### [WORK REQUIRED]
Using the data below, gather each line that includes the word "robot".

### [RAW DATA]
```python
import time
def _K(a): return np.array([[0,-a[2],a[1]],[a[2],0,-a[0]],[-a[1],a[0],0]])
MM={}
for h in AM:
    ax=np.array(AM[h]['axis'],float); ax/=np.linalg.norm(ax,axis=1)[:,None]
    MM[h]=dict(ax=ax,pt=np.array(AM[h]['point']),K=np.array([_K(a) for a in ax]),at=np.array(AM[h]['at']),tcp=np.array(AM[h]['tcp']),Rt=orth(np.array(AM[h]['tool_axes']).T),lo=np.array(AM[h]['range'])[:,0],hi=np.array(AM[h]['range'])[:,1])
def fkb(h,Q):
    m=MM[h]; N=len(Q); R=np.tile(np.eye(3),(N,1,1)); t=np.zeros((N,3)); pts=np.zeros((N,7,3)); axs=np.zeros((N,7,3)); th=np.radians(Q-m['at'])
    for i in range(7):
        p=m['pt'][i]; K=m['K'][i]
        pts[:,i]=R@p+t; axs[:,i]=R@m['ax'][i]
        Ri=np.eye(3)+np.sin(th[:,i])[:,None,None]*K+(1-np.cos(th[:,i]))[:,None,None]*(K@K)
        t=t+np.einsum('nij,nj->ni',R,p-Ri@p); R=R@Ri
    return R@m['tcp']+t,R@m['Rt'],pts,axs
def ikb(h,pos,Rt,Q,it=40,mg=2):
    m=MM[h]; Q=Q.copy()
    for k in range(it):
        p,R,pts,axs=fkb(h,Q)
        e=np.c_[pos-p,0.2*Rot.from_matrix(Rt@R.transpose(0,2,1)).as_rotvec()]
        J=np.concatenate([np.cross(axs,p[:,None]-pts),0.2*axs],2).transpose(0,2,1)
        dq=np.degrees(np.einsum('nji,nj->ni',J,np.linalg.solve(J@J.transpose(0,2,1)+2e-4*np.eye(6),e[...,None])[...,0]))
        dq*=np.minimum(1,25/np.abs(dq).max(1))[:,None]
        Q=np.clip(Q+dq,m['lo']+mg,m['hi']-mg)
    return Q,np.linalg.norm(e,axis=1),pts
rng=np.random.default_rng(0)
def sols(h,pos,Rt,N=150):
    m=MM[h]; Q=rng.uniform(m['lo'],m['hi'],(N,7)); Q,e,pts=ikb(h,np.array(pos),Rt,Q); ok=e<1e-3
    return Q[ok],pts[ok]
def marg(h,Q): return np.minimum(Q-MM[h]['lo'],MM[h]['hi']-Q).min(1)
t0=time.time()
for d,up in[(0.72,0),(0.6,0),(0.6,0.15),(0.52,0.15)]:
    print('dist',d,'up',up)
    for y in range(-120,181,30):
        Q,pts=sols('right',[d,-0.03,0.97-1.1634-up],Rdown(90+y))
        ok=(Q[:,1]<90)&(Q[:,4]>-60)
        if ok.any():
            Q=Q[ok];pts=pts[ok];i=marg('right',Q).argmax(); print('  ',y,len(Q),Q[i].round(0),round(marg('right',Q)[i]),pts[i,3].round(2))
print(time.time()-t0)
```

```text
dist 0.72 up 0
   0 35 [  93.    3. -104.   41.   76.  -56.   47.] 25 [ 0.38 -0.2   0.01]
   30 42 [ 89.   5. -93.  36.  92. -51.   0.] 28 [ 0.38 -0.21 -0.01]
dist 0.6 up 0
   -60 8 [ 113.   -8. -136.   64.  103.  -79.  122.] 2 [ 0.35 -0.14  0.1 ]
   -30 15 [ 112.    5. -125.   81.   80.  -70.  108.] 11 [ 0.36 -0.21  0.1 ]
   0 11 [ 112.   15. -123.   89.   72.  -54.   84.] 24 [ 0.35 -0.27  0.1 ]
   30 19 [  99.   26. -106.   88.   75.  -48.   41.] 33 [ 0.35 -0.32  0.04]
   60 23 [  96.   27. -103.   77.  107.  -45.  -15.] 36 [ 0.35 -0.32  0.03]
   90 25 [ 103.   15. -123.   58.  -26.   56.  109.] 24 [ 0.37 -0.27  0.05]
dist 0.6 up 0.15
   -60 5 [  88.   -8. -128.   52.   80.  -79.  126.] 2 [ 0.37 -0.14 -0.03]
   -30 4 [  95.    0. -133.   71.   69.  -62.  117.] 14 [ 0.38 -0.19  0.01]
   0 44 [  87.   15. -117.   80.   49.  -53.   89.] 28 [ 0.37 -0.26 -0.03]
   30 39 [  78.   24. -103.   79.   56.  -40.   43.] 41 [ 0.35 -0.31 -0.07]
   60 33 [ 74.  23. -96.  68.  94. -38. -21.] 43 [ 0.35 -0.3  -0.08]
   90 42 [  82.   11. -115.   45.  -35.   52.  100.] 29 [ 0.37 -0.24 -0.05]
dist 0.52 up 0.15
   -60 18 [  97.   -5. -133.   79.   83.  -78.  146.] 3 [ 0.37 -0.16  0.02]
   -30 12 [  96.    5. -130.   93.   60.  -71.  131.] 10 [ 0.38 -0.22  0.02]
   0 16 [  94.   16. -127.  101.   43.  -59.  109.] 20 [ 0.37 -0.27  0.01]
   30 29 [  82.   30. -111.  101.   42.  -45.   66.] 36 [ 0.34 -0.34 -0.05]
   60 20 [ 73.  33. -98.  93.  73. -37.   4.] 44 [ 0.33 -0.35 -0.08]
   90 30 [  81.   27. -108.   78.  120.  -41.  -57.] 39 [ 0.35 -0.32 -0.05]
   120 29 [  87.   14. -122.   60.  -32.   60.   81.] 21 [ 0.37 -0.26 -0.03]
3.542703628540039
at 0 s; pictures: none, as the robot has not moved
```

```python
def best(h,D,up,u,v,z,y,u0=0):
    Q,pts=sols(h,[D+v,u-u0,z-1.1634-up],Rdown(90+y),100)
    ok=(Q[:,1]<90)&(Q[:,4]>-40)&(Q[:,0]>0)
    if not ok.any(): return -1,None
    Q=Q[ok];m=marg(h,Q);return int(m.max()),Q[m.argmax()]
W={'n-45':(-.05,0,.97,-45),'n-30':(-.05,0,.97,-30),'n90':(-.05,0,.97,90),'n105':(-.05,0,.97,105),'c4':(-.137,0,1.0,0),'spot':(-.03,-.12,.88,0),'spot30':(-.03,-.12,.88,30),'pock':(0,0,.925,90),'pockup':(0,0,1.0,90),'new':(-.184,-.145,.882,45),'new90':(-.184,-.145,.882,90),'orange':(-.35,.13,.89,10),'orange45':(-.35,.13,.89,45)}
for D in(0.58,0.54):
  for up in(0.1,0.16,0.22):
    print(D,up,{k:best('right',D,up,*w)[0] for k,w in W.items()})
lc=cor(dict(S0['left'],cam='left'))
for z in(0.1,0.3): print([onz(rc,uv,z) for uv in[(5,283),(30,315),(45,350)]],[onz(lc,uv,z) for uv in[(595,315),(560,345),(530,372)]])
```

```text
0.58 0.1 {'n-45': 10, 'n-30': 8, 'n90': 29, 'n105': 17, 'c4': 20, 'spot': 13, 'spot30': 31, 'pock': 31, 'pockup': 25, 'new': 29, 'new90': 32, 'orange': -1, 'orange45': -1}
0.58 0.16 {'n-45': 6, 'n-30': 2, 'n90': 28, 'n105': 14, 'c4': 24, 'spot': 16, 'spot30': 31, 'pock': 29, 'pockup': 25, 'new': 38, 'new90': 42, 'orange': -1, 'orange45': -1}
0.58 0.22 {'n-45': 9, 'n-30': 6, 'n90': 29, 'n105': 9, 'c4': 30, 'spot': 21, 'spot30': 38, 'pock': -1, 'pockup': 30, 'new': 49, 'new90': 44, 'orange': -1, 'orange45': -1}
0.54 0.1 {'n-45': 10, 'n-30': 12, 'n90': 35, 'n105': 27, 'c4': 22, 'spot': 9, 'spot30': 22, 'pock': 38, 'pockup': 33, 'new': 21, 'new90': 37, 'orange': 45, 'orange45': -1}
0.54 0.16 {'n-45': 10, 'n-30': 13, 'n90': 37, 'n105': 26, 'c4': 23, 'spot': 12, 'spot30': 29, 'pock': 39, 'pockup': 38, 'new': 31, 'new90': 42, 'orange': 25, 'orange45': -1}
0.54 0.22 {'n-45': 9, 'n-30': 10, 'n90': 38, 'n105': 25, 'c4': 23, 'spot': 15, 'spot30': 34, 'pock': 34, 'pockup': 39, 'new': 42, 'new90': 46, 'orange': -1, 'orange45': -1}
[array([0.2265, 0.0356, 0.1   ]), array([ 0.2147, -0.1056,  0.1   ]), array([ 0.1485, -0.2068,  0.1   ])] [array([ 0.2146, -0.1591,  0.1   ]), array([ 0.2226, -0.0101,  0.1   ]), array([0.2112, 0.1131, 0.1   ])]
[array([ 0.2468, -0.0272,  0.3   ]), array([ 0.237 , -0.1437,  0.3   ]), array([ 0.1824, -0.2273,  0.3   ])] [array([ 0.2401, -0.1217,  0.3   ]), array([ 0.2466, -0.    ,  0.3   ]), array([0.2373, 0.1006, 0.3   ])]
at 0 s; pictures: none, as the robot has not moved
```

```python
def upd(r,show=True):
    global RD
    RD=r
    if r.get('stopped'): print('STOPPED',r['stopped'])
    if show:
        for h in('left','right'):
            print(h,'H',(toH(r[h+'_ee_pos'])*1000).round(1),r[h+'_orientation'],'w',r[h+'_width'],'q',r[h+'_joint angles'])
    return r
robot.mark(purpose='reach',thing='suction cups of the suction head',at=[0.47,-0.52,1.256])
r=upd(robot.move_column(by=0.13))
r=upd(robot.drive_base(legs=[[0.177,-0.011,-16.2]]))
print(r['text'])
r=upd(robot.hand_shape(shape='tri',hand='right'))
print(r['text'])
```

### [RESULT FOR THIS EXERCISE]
at 0 s; pictures: none, as the robot has not moved
at 0 s; pictures: none, as the robot has not moved
robot.mark(purpose='reach',thing='suction cups of the suction head',at=[0.47,-0.52,1.256])
r=upd(robot.move_column(by=0.13))
r=upd(robot.drive_base(legs=[[0.177,-0.011,-16.2]]))
r=upd(robot.hand_shape(shape='tri',hand='right'))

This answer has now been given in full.